Similarly, a Maryland court held in 2021 that a prosecutor could not be held personally accountable for withholding lab test results proving that a man jailed for allegedly flying with methamphetamines was in fact carrying only honey, just like he said. In both cases, prosecutors withheld the truth to serve their own interests, and they were never held to account for their violations.

Despite prosecutorial immunity’s fundamental flaw, there is only one carveout to this otherwise impervious protection: It does not shield prosecutors from being sued for actions that are not related to advocating for the prosecution, such as acting as an investigator or police detective. In other words, “the actions of a prosecutor are not absolutely immune merely because they are performed by a prosecutor.”
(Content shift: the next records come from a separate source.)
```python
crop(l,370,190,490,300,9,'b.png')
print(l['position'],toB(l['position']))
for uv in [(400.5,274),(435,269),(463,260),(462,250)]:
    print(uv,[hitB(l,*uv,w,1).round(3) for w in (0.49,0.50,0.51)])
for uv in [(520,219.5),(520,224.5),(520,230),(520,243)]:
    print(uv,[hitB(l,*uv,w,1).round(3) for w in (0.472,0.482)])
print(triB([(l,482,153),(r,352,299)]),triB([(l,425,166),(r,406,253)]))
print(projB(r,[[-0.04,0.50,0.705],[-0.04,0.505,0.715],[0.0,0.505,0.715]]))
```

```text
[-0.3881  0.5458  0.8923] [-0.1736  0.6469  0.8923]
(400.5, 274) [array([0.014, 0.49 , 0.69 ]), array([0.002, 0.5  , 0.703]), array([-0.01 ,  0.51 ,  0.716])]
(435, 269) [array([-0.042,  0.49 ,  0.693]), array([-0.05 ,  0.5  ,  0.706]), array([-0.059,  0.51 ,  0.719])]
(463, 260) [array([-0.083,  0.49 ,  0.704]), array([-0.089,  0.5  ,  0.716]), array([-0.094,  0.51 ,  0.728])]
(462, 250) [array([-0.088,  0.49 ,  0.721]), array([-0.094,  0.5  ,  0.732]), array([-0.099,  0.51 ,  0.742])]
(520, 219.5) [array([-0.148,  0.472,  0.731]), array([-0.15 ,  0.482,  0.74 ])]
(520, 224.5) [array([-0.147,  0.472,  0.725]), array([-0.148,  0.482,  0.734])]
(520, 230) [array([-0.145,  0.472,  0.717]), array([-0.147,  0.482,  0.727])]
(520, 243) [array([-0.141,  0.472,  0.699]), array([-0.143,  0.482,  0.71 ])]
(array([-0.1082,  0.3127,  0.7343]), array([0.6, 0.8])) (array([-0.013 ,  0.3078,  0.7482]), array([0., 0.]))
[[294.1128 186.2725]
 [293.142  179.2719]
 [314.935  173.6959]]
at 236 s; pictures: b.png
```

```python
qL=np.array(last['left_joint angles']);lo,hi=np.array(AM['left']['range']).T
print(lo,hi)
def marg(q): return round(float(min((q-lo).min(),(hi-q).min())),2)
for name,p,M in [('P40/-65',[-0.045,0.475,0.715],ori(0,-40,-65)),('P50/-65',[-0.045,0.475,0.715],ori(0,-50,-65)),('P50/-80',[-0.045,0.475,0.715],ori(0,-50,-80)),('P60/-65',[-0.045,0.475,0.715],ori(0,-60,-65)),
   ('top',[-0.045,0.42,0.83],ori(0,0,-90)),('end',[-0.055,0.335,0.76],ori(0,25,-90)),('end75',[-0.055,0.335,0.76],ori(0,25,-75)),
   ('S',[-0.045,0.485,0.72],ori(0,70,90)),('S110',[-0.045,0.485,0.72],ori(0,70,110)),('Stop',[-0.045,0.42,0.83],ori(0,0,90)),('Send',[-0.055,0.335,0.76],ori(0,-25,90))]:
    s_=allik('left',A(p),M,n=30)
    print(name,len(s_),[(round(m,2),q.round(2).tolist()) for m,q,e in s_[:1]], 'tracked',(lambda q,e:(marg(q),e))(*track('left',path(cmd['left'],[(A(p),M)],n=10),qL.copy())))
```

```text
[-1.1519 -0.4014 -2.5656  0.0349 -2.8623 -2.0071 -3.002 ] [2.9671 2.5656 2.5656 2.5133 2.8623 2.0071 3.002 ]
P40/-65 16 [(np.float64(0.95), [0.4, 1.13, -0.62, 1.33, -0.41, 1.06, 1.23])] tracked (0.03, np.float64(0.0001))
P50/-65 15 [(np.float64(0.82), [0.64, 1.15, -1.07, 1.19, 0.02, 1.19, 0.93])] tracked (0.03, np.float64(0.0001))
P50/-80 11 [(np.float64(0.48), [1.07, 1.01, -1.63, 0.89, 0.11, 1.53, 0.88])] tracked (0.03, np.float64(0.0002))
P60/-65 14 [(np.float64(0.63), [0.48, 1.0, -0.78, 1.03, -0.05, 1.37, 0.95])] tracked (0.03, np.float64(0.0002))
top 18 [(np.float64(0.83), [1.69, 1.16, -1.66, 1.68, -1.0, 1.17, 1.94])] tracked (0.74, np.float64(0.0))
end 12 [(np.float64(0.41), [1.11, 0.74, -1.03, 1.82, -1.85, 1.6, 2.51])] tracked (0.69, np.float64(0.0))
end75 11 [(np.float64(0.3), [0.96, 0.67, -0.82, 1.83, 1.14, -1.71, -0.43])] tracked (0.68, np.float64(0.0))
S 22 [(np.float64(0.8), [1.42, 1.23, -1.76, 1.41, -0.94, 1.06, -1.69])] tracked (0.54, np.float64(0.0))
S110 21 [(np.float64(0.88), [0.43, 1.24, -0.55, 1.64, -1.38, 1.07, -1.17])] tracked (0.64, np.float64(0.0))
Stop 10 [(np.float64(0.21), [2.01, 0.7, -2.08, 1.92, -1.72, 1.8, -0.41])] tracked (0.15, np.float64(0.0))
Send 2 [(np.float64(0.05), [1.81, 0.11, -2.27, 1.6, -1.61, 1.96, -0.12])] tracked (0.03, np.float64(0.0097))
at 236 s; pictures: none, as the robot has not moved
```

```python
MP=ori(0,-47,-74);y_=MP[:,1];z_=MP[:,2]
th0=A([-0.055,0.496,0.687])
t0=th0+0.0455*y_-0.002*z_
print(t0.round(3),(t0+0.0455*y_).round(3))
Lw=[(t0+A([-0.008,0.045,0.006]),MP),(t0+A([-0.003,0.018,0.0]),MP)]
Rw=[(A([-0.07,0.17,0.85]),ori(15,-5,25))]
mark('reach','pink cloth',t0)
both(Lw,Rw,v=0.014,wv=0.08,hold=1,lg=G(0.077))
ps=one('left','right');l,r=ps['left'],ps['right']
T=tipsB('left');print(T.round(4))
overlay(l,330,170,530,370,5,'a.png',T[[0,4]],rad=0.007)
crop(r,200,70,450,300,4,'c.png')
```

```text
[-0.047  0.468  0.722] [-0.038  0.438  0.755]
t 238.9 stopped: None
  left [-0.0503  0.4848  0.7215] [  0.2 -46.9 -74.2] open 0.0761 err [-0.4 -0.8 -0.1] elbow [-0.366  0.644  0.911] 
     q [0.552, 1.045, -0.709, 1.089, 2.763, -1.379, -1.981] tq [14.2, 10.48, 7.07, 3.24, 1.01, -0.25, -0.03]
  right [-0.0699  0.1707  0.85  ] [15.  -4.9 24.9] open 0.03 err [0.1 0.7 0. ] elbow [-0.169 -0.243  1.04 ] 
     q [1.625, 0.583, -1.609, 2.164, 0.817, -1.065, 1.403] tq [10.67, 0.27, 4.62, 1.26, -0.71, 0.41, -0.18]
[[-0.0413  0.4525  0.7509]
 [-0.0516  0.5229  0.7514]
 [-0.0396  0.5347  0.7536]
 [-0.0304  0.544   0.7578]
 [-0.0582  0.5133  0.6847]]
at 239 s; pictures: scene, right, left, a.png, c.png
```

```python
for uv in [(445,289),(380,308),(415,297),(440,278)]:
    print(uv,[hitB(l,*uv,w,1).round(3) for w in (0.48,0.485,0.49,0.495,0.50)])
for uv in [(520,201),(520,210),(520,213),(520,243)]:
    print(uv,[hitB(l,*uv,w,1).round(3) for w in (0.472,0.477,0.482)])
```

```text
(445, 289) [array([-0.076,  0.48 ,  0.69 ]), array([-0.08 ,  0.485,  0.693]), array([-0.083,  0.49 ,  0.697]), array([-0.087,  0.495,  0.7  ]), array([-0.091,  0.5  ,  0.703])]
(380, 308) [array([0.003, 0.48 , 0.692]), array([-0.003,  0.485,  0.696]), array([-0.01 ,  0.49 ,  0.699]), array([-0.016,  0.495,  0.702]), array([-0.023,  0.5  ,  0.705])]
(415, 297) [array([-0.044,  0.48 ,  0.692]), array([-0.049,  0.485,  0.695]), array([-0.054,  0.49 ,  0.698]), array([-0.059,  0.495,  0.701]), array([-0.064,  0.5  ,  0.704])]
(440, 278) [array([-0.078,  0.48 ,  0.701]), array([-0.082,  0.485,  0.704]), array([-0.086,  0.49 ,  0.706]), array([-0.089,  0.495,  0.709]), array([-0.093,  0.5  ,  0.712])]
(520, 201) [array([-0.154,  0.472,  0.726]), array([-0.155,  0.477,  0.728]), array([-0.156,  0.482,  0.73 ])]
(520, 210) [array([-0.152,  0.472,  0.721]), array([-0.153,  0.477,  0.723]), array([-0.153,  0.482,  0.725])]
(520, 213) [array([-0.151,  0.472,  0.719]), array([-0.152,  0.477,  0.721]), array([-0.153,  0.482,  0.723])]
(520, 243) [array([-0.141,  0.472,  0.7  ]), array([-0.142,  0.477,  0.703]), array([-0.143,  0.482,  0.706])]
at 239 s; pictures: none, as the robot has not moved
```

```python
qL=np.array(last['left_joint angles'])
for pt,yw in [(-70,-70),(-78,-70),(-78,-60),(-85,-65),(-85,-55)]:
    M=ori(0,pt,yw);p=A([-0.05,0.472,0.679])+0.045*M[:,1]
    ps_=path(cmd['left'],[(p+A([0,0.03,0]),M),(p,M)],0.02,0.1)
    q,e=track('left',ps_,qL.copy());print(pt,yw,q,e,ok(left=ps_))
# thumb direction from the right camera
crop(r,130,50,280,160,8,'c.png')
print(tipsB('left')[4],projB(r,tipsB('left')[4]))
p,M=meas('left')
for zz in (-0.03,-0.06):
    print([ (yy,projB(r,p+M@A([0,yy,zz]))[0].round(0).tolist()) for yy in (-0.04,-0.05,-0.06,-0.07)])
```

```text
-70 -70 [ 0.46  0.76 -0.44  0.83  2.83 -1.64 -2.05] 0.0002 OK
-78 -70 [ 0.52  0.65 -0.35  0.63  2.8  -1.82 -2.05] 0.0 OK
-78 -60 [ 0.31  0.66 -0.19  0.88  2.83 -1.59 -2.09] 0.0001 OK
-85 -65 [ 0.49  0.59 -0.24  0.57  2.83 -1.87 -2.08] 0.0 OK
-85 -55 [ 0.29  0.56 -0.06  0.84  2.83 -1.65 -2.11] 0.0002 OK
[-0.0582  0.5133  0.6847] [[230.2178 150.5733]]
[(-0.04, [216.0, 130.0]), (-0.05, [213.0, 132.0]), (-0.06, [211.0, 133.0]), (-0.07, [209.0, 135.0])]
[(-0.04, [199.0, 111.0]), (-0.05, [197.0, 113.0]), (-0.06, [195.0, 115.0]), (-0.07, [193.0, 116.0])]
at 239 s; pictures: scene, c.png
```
However, because the line between prosecutor and investigator can be difficult to identify and judges define prosecutorial conduct very broadly, this exception is rarely applied. And in the very few cases where courts do not grant prosecutorial immunity, prosecutors are afforded the additional protection of qualified immunity. This means that victims who overcome the steep hurdle of prosecutorial immunity must also show that the prosecutor’s behavior violated clearly established law before they will receive their day in court.

SCOTUS decisions can be reversed and that needs to happen. What's happening is so bizarre that it's not even mentioned in that article which focuses on going after innocent people. In these case we have them choosing to do nothing and that should rise to "show that the prosecutor’s behavior violated clearly established law. Someone needs to start this process of a lawsuit and settle this bullshit. There are lots of people who have had family murdered and commie prosecutors let the perps walk.